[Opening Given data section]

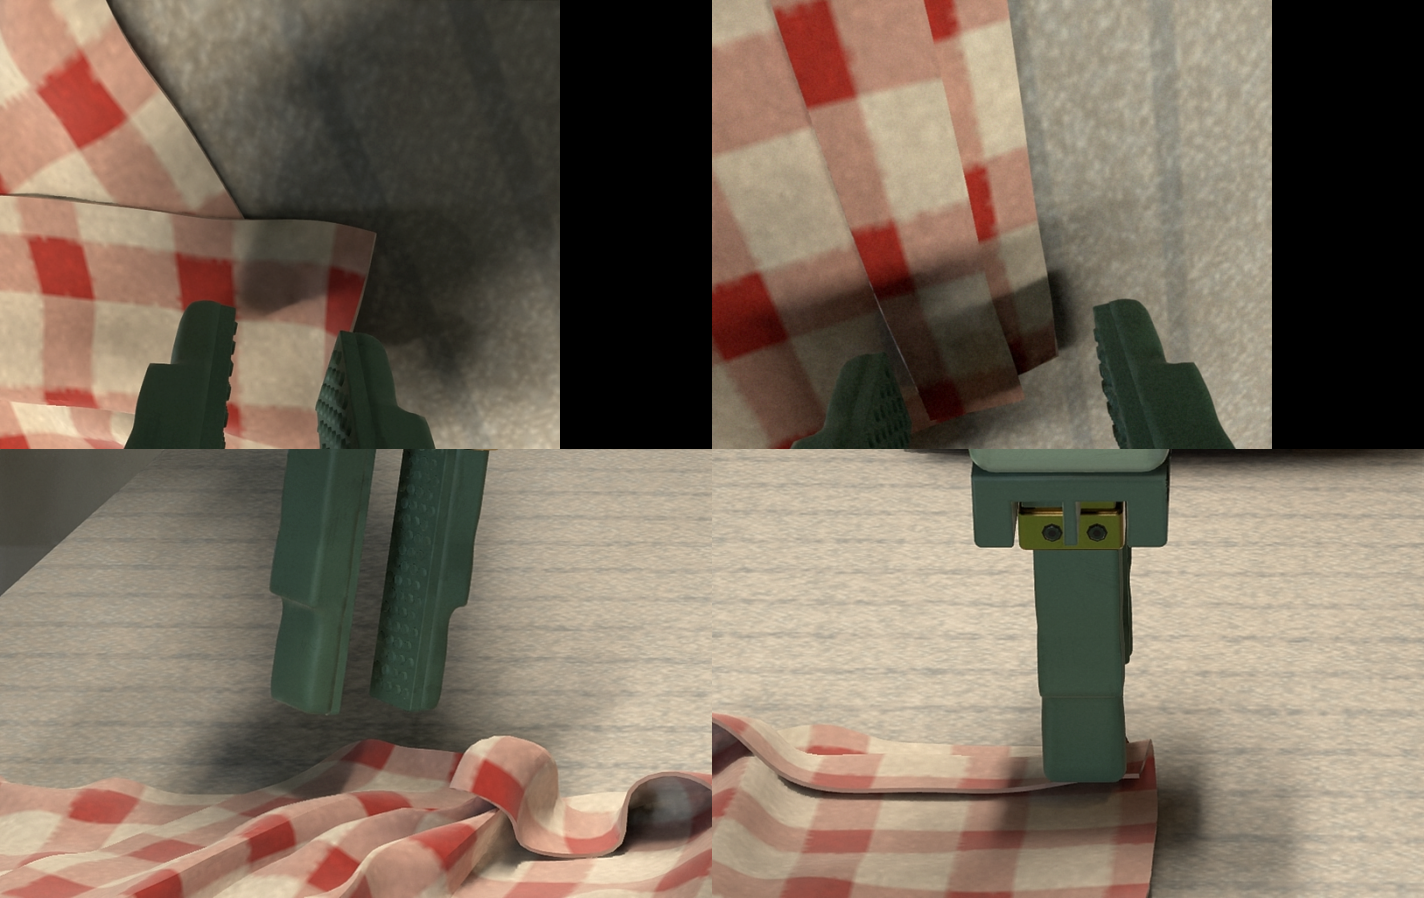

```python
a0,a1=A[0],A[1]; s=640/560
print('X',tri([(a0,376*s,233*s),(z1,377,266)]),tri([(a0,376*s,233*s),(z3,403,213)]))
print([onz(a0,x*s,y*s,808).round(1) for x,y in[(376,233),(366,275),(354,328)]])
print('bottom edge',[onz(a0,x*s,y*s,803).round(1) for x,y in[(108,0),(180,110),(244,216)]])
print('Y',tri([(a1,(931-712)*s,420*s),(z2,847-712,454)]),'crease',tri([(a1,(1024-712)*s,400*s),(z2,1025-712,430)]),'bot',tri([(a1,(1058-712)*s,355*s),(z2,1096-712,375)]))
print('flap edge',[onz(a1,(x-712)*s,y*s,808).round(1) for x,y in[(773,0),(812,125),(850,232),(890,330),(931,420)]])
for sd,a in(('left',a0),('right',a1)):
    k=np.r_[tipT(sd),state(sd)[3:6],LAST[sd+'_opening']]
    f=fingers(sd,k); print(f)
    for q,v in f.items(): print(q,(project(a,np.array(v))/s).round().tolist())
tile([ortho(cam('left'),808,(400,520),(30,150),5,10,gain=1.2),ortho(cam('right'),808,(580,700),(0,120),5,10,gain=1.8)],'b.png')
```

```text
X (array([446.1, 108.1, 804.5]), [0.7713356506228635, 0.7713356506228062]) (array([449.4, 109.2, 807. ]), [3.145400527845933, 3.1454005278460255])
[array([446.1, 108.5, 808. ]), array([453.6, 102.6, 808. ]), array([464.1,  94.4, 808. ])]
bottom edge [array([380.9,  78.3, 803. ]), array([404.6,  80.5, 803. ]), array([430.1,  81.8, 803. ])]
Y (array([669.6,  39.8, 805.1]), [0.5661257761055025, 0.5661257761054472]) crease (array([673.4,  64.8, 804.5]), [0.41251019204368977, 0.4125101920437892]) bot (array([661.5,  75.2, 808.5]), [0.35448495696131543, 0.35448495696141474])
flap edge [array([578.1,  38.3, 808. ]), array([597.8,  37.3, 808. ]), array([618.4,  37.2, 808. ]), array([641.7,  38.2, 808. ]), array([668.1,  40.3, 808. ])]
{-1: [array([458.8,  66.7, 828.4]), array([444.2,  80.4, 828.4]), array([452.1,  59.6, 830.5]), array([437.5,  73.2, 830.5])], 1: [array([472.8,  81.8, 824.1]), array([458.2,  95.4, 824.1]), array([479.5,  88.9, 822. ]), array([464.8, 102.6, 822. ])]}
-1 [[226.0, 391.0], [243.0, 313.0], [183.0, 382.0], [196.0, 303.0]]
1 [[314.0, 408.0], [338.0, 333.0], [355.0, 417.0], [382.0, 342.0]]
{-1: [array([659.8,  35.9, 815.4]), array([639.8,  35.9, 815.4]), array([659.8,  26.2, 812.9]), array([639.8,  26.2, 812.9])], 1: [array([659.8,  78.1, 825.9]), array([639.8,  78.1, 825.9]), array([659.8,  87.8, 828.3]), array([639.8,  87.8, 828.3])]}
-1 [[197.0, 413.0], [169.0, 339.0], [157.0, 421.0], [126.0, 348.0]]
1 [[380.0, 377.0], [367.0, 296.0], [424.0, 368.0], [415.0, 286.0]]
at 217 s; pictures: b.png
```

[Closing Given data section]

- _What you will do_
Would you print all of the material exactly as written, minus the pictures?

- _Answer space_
```python
a0,a1=A[0],A[1]; s=640/560
print('X',tri([(a0,376*s,233*s),(z1,377,266)]),tri([(a0,376*s,233*s),(z3,403,213)]))
print([onz(a0,x*s,y*s,808).round(1) for x,y in[(376,233),(366,275),(354,328)]])
print('bottom edge',[onz(a0,x*s,y*s,803).round(1) for x,y in[(108,0),(180,110),(244,216)]])
print('Y',tri([(a1,(931-712)*s,420*s),(z2,847-712,454)]),'crease',tri([(a1,(1024-712)*s,400*s),(z2,1025-712,430)]),'bot',tri([(a1,(1058-712)*s,355*s),(z2,1096-712,375)]))
print('flap edge',[onz(a1,(x-712)*s,y*s,808).round(1) for x,y in[(773,0),(812,125),(850,232),(890,330),(931,420)]])
for sd,a in(('left',a0),('right',a1)):
    k=np.r_[tipT(sd),state(sd)[3:6],LAST[sd+'_opening']]
    f=fingers(sd,k); print(f)
    for q,v in f.items(): print(q,(project(a,np.array(v))/s).round().tolist())
tile([ortho(cam('left'),808,(400,520),(30,150),5,10,gain=1.2),ortho(cam('right'),808,(580,700),(0,120),5,10,gain=1.8)],'b.png')
```

```text
X (array([446.1, 108.1, 804.5]), [0.7713356506228635, 0.7713356506228062]) (array([449.4, 109.2, 807. ]), [3.145400527845933, 3.1454005278460255])
[array([446.1, 108.5, 808. ]), array([453.6, 102.6, 808. ]), array([464.1,  94.4, 808. ])]
bottom edge [array([380.9,  78.3, 803. ]), array([404.6,  80.5, 803. ]), array([430.1,  81.8, 803. ])]
Y (array([669.6,  39.8, 805.1]), [0.5661257761055025, 0.5661257761054472]) crease (array([673.4,  64.8, 804.5]), [0.41251019204368977, 0.4125101920437892]) bot (array([661.5,  75.2, 808.5]), [0.35448495696131543, 0.35448495696141474])
flap edge [array([578.1,  38.3, 808. ]), array([597.8,  37.3, 808. ]), array([618.4,  37.2, 808. ]), array([641.7,  38.2, 808. ]), array([668.1,  40.3, 808. ])]
{-1: [array([458.8,  66.7, 828.4]), array([444.2,  80.4, 828.4]), array([452.1,  59.6, 830.5]), array([437.5,  73.2, 830.5])], 1: [array([472.8,  81.8, 824.1]), array([458.2,  95.4, 824.1]), array([479.5,  88.9, 822. ]), array([464.8, 102.6, 822. ])]}
-1 [[226.0, 391.0], [243.0, 313.0], [183.0, 382.0], [196.0, 303.0]]
1 [[314.0, 408.0], [338.0, 333.0], [355.0, 417.0], [382.0, 342.0]]
{-1: [array([659.8,  35.9, 815.4]), array([639.8,  35.9, 815.4]), array([659.8,  26.2, 812.9]), array([639.8,  26.2, 812.9])], 1: [array([659.8,  78.1, 825.9]), array([639.8,  78.1, 825.9]), array([659.8,  87.8, 828.3]), array([639.8,  87.8, 828.3])]}
-1 [[197.0, 413.0], [169.0, 339.0], [157.0, 421.0], [126.0, 348.0]]
1 [[380.0, 377.0], [367.0, 296.0], [424.0, 368.0], [415.0, 286.0]]
at 217 s; pictures: b.png
```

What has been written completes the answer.